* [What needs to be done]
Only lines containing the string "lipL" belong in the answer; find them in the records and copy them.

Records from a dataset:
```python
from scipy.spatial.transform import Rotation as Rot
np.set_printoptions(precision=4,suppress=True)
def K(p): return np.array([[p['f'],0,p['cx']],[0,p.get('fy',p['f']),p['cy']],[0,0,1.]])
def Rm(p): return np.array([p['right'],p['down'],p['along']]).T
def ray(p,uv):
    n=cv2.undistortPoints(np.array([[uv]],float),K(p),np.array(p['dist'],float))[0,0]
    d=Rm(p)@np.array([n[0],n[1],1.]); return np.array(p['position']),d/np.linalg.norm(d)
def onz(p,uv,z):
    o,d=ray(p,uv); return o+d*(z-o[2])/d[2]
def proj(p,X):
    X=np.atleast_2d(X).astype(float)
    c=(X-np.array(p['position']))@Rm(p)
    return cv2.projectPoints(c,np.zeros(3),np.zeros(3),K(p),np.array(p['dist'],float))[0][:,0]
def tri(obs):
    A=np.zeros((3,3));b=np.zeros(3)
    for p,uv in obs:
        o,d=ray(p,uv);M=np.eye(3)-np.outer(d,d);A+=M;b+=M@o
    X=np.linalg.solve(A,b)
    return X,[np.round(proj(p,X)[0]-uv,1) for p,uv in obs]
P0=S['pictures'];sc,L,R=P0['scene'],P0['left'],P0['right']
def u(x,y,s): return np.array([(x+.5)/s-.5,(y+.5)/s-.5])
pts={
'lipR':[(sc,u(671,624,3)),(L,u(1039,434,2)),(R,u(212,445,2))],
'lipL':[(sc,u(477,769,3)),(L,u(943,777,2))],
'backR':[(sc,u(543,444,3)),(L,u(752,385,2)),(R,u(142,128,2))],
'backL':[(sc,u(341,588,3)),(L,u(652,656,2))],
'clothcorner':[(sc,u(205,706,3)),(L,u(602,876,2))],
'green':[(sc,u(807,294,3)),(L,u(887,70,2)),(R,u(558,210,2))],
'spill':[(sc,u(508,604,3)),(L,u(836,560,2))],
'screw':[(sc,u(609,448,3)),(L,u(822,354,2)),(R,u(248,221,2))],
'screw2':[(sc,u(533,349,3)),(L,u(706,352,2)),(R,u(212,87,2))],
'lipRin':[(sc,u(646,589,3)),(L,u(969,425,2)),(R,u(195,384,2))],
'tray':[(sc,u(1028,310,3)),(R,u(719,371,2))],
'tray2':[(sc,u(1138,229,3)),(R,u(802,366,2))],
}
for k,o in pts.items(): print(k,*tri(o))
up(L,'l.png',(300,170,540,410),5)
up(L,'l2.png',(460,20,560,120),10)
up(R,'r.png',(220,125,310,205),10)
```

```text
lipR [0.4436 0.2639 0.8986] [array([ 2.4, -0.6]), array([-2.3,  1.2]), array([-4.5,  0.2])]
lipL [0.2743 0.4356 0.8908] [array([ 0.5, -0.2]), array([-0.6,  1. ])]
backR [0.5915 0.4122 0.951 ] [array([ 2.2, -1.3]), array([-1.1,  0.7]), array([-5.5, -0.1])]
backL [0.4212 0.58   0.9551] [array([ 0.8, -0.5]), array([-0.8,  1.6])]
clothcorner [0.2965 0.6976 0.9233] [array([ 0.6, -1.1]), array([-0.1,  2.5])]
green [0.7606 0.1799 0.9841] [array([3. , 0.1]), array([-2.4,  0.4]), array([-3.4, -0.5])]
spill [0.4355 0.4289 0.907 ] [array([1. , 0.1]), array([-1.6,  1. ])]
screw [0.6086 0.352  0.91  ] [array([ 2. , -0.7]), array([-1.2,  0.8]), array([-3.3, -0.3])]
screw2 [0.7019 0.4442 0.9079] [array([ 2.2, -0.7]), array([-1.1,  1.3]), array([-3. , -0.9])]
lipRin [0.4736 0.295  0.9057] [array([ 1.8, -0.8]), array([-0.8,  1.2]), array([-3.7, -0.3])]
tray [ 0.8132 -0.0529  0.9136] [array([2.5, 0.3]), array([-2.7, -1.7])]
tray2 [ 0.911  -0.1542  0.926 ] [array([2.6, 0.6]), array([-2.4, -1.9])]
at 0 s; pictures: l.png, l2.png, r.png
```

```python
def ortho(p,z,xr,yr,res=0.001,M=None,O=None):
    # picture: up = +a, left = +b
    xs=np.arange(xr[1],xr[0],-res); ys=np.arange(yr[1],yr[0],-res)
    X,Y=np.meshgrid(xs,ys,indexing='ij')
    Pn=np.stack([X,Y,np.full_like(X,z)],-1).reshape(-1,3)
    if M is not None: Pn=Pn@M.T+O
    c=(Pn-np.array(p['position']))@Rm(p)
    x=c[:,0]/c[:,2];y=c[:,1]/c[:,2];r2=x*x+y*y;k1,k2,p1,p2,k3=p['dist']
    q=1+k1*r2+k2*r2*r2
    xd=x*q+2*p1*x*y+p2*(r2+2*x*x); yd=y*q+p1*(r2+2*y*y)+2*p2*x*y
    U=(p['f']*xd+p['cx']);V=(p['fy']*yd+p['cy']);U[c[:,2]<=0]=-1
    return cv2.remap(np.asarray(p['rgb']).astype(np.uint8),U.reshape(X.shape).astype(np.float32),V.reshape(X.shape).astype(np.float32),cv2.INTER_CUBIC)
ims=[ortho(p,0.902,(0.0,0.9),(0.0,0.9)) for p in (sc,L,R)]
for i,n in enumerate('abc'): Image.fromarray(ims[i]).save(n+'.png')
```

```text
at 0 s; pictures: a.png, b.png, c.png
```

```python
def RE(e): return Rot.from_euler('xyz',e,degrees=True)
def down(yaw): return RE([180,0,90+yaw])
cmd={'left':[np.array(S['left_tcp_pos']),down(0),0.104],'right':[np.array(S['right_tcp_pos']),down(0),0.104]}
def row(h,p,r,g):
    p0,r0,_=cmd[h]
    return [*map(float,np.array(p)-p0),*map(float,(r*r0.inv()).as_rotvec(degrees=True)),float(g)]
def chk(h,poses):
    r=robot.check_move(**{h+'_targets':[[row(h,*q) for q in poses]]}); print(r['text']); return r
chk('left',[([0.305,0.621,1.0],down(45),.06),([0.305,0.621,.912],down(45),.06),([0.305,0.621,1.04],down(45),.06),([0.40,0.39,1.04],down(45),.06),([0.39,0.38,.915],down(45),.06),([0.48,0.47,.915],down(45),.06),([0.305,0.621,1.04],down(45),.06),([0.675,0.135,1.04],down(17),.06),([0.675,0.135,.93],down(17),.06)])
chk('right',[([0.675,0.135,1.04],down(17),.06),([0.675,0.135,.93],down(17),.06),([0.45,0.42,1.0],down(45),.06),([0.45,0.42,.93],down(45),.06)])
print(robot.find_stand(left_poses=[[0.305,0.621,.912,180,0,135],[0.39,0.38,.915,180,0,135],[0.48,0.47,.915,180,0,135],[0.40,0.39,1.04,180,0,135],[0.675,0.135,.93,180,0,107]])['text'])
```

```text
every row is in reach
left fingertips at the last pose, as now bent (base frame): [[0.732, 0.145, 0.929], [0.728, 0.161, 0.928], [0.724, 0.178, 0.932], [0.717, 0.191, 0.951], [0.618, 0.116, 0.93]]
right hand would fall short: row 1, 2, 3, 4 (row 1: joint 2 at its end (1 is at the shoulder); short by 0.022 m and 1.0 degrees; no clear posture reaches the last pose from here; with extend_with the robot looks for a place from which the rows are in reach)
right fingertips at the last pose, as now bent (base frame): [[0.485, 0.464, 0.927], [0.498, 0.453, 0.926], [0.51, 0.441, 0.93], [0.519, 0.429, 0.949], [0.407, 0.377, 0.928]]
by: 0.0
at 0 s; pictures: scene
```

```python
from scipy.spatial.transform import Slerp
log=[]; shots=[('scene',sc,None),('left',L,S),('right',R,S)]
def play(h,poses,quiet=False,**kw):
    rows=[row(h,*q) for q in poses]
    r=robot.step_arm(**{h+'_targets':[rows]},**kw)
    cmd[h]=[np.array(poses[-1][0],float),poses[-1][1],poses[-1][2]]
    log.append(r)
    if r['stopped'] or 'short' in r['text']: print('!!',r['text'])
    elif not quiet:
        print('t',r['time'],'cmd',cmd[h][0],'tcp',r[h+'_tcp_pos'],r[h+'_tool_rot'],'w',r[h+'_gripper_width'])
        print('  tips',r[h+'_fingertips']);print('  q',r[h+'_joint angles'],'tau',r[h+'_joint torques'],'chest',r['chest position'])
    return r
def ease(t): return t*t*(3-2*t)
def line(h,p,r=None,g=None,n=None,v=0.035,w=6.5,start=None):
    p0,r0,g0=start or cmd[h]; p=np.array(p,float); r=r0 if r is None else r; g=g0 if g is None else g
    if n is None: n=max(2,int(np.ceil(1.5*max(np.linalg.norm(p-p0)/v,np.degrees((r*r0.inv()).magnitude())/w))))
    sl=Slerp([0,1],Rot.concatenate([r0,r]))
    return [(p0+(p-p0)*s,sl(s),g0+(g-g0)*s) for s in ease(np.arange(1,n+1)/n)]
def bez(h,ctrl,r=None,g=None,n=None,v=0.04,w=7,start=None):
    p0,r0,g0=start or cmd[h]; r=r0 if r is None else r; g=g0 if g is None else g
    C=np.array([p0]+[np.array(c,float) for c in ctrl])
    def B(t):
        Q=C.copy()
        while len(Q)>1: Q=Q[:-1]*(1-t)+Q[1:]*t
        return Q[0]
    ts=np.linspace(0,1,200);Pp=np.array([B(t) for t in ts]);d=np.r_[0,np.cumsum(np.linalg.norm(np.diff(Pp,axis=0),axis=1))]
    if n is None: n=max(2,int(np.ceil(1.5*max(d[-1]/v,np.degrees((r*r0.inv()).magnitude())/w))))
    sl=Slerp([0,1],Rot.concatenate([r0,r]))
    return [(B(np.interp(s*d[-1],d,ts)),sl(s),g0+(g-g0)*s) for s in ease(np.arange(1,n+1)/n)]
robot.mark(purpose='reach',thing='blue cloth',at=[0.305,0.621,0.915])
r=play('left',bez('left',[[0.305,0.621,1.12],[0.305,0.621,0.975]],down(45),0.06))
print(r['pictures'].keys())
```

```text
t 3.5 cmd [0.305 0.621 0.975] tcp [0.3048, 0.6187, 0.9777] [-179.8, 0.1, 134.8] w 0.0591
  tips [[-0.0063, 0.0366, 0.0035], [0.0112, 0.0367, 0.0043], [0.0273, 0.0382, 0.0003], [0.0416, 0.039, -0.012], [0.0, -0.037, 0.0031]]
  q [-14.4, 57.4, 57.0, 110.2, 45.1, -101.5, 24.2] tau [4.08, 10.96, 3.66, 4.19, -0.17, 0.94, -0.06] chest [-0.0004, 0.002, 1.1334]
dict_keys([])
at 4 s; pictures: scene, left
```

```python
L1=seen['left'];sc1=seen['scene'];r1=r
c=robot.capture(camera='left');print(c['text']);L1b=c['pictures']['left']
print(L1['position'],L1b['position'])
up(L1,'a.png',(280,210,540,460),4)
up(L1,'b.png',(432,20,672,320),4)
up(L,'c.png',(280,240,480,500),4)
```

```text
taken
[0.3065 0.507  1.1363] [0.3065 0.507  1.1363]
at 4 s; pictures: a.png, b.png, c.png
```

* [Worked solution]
'lipL':[(sc,u(477,769,3)),(L,u(943,777,2))],
lipL [0.2743 0.4356 0.8908] [array([ 0.5, -0.2]), array([-0.6,  1. ])]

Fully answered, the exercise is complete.